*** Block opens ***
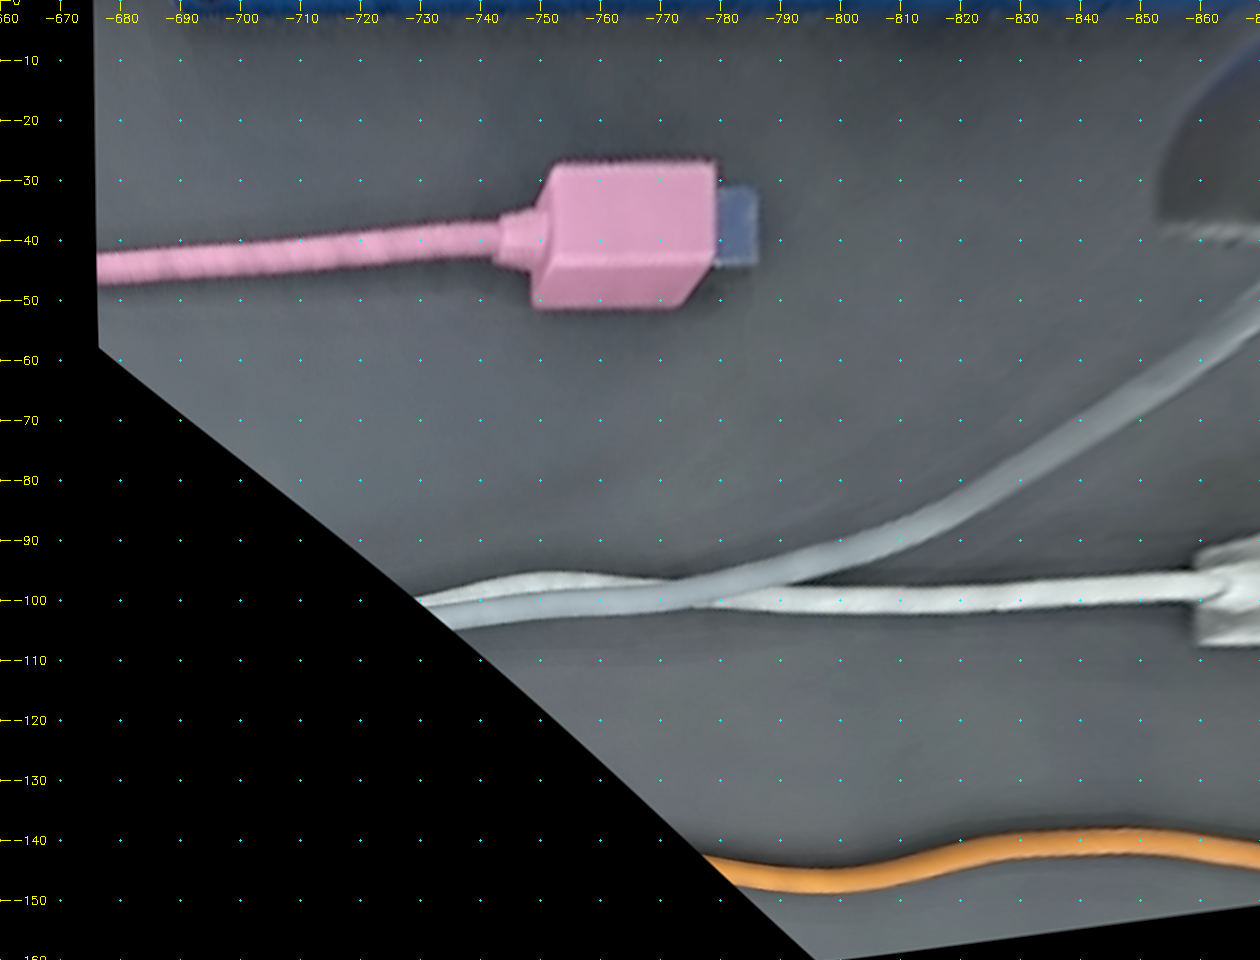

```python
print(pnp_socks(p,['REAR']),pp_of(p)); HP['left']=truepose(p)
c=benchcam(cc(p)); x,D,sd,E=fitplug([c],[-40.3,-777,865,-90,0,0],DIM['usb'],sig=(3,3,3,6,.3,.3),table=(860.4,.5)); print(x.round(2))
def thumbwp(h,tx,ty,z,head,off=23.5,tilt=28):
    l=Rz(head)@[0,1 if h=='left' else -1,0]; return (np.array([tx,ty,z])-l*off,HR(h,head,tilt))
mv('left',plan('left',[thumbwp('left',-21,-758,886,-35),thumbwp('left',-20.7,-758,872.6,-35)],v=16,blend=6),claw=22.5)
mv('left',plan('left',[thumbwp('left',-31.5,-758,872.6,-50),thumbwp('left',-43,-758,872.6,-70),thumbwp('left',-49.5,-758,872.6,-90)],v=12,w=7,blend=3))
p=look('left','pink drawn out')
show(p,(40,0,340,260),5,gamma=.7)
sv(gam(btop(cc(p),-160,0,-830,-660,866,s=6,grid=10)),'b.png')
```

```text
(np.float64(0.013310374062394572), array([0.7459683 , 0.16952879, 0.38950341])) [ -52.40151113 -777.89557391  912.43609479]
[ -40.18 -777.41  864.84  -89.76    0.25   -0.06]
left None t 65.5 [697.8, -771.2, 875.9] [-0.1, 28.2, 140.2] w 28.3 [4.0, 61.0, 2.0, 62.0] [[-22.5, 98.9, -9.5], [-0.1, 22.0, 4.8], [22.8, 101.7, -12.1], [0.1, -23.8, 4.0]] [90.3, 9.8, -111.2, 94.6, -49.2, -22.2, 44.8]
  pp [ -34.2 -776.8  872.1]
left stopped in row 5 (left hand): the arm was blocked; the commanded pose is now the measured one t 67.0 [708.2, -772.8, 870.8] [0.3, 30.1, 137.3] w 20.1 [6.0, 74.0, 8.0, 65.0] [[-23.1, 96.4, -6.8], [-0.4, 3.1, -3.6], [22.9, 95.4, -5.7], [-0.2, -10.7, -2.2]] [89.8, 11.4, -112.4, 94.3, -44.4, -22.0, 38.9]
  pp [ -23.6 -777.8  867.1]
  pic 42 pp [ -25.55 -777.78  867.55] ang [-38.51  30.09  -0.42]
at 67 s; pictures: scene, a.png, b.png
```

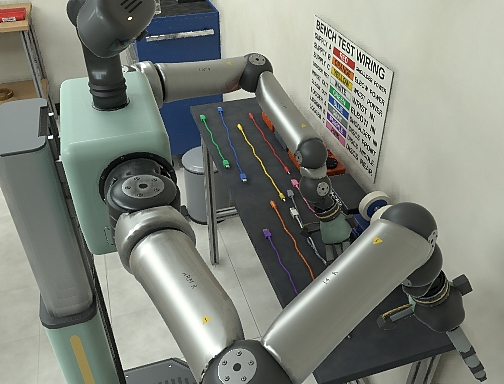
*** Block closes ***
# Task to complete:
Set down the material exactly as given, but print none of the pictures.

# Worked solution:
```python
print(pnp_socks(p,['REAR']),pp_of(p)); HP['left']=truepose(p)
c=benchcam(cc(p)); x,D,sd,E=fitplug([c],[-40.3,-777,865,-90,0,0],DIM['usb'],sig=(3,3,3,6,.3,.3),table=(860.4,.5)); print(x.round(2))
def thumbwp(h,tx,ty,z,head,off=23.5,tilt=28):
    l=Rz(head)@[0,1 if h=='left' else -1,0]; return (np.array([tx,ty,z])-l*off,HR(h,head,tilt))
mv('left',plan('left',[thumbwp('left',-21,-758,886,-35),thumbwp('left',-20.7,-758,872.6,-35)],v=16,blend=6),claw=22.5)
mv('left',plan('left',[thumbwp('left',-31.5,-758,872.6,-50),thumbwp('left',-43,-758,872.6,-70),thumbwp('left',-49.5,-758,872.6,-90)],v=12,w=7,blend=3))
p=look('left','pink drawn out')
show(p,(40,0,340,260),5,gamma=.7)
sv(gam(btop(cc(p),-160,0,-830,-660,866,s=6,grid=10)),'b.png')
```

```text
(np.float64(0.013310374062394572), array([0.7459683 , 0.16952879, 0.38950341])) [ -52.40151113 -777.89557391  912.43609479]
[ -40.18 -777.41  864.84  -89.76    0.25   -0.06]
left None t 65.5 [697.8, -771.2, 875.9] [-0.1, 28.2, 140.2] w 28.3 [4.0, 61.0, 2.0, 62.0] [[-22.5, 98.9, -9.5], [-0.1, 22.0, 4.8], [22.8, 101.7, -12.1], [0.1, -23.8, 4.0]] [90.3, 9.8, -111.2, 94.6, -49.2, -22.2, 44.8]
  pp [ -34.2 -776.8  872.1]
left stopped in row 5 (left hand): the arm was blocked; the commanded pose is now the measured one t 67.0 [708.2, -772.8, 870.8] [0.3, 30.1, 137.3] w 20.1 [6.0, 74.0, 8.0, 65.0] [[-23.1, 96.4, -6.8], [-0.4, 3.1, -3.6], [22.9, 95.4, -5.7], [-0.2, -10.7, -2.2]] [89.8, 11.4, -112.4, 94.3, -44.4, -22.0, 38.9]
  pp [ -23.6 -777.8  867.1]
  pic 42 pp [ -25.55 -777.78  867.55] ang [-38.51  30.09  -0.42]
at 67 s; pictures: scene, a.png, b.png
```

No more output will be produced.